Decks! Costs and Considerations.
Updated: Sep 16, 2019
While walls are still coming down during our demolition process, we wanted to write about something we are the most excited for in the renovation- our new deck!
When going through a renovation there’s a lot of things that take priority and there are things that are nice-to-haves. The kitchen is usually a big priority. Maybe having enough bathrooms or a nice master bedroom/bath. To have a powder room or not to have a powder room. For us a deck off the living space is just as high priority as all of those other things. Outdoor living in Brooklyn during spring and summer is a must!
Our plan is to build a deck across the back of the building off the kitchen area. While 20 years ago it was very relaxed, the city has gotten very strict recently. Since we’re filing with the DOB we have to be prepared for inspections. In any case, an illegal deck can be an issue when it comes time to refinance or selling the property. It's important to get an architect and file for a permit. We’ve heard and read various different things about this, and it also seems like their is some subjectivity to what you can get approved. The NYC DOB deck requirements are governed by NYC Building Code §3300.
NYC Deck Requirements
- The deck can extend 8’ from the back of the building.
- It can extend to the property line on either side if it is made of non combustible material, otherwise it needs to be 3’ from the property line.
- Railings need to be 42” high
- Support at least 40 lbs. per square foot.
- Anchorage with no nails and bracing at the beams
- No storage underneath.
- A permit is required
Our approved plan is for a fully legal steel deck 8’x19’ with stairs to the back yard.
A lot of decks in Brooklyn end up being built with a couple of stairs up from floor level. It’s better than having no outside access at all but we want to make sure we can walk straight out with no stairs. We are going to remove an existing window and put in a glass door. Although the window is tall enough to pop in an 8’ door, we decided to demo the masonry below the window to floor level so we won’t have a step up. It’s a little more expensive and is considered exterior demolition so we needed to notify all our neighbors, but we think it’s worth it! We are also demolishing a small mudroom on the garden level for several reasons, one being so that we can extend our deck in place of it.

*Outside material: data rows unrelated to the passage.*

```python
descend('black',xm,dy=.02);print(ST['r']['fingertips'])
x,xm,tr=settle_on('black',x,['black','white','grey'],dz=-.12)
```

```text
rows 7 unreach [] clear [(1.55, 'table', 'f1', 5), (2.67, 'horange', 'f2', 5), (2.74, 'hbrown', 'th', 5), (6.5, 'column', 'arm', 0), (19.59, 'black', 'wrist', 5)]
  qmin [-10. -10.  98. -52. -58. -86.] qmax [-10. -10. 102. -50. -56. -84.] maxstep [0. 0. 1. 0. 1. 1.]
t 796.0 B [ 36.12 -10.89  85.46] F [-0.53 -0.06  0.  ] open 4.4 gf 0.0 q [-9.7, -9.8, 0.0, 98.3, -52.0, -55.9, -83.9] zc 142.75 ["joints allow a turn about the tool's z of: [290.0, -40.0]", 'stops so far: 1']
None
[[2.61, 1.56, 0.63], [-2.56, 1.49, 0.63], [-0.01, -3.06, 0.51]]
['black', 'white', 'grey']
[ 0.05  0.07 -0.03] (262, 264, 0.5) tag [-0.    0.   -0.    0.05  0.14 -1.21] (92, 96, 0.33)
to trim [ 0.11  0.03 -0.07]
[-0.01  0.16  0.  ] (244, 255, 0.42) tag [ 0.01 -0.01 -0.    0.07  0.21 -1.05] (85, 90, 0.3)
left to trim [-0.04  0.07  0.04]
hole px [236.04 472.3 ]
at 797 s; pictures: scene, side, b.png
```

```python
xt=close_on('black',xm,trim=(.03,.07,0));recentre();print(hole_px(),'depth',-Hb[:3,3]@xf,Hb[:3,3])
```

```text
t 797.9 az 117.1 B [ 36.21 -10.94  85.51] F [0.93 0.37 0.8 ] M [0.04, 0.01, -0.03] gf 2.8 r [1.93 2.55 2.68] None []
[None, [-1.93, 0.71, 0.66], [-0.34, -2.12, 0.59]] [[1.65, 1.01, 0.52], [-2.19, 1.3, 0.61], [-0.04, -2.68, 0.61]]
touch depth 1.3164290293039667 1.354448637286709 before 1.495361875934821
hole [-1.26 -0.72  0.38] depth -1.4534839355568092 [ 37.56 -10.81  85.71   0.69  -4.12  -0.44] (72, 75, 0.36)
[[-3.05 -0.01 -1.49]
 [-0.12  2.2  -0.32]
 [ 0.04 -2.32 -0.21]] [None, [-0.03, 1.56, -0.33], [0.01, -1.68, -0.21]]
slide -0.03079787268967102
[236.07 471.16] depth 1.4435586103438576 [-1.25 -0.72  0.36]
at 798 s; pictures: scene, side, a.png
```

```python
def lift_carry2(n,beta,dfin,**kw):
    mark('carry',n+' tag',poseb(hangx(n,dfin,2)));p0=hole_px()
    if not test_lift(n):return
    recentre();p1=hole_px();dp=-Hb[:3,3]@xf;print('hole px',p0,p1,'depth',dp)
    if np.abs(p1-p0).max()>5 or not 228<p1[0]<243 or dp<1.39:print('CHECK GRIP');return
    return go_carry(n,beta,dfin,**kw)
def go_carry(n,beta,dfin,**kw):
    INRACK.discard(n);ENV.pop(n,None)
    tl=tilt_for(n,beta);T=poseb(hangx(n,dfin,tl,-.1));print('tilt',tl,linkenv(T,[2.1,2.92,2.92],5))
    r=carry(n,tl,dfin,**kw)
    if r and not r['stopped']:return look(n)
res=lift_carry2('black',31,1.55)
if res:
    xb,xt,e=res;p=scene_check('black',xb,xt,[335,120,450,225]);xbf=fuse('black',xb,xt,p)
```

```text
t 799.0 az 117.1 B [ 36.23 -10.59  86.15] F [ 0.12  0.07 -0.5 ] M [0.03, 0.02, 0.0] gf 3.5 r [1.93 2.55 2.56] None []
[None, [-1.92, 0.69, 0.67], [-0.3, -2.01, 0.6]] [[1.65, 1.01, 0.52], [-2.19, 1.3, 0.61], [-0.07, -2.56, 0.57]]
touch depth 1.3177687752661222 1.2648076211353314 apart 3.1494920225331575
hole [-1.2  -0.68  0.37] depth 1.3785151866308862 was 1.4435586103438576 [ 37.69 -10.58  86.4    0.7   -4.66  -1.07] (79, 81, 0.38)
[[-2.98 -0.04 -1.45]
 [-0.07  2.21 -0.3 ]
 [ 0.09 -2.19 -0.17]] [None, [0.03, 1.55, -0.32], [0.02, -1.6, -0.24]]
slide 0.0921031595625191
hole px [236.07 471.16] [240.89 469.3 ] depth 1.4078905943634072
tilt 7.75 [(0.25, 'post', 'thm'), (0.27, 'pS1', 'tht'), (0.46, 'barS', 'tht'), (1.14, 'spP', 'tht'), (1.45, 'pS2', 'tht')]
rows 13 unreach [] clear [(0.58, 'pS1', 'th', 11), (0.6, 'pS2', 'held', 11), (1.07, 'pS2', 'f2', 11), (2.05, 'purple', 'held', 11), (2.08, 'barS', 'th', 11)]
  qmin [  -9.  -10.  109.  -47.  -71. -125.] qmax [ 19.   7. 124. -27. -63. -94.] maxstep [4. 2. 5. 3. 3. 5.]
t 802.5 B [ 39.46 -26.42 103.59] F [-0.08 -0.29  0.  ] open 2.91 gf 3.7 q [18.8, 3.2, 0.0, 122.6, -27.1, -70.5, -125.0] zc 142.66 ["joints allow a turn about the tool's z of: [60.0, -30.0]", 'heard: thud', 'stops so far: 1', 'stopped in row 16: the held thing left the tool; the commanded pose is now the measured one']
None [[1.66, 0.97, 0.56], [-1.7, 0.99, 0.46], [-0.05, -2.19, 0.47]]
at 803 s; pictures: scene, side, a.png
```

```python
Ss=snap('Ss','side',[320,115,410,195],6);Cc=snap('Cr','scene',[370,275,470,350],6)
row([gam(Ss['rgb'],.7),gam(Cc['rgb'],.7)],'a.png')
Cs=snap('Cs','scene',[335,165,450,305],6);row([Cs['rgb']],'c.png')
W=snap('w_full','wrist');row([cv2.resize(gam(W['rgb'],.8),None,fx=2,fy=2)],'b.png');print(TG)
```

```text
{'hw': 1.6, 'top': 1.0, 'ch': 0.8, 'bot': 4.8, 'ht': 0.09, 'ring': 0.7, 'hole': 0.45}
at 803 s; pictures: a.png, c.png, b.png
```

The requirements for a deck that falls within 3 feet of the property line are that it must be made from non-combustible materials. That means that most legal decks that span the parlor level of a townhouse are made from steel frames with wood components built on top. Ipe is a popular wood for decks that supposedly lasts the longest. There are also wood composite products such as Trex. Considerations should be if it meets requirements for the placement of your deck, how long it will last, and the type of upkeep required to maintain it.
Loss of light downstairs
Garden apartments struggle for light and most people who we show around the place comment that the deck will not help. That’s true and is a consideration, but it’s too important to us for that to hold us back! Since we’re demolishing the mudroom we’re going to put in a nice glass door that should counter some of the loss of light. We'll also give the garden tenants access to the backyard so hopefully that will be a selling point.
One thing that we’re compromising on is opening up a larger opening in the back of the building for a glass slider. We’ve seen a few places with it and it’s very nice, but we have a limited budget so something had to give. The amount of masonry that needs to be done was cost prohibitive for us. So while a deck is a must-have, the larger opening is something we can easily compromise on.
Cost and value.
For many people looking for property having nice outdoor space is a must. I remember a few years ago when I was hunting for an apartment with outdoor space the inventory was low. I saw the same people at every open house because they were after the same thing I was. There were bidding wars on all of them and they all went to well over asking (sometimes $100k+). While we are spending $20,000 on a deck, we think the return will be many times that if we sell in a few year. The costs are for the steel fabrication and installation including excavating for the posts.
We expect our project to be done at the beginning of summer and we are looking forward to being able to immediately get out on our deck! Does anyone have anymore more deck advice, do's or don't's, legality issues, or anything else to share?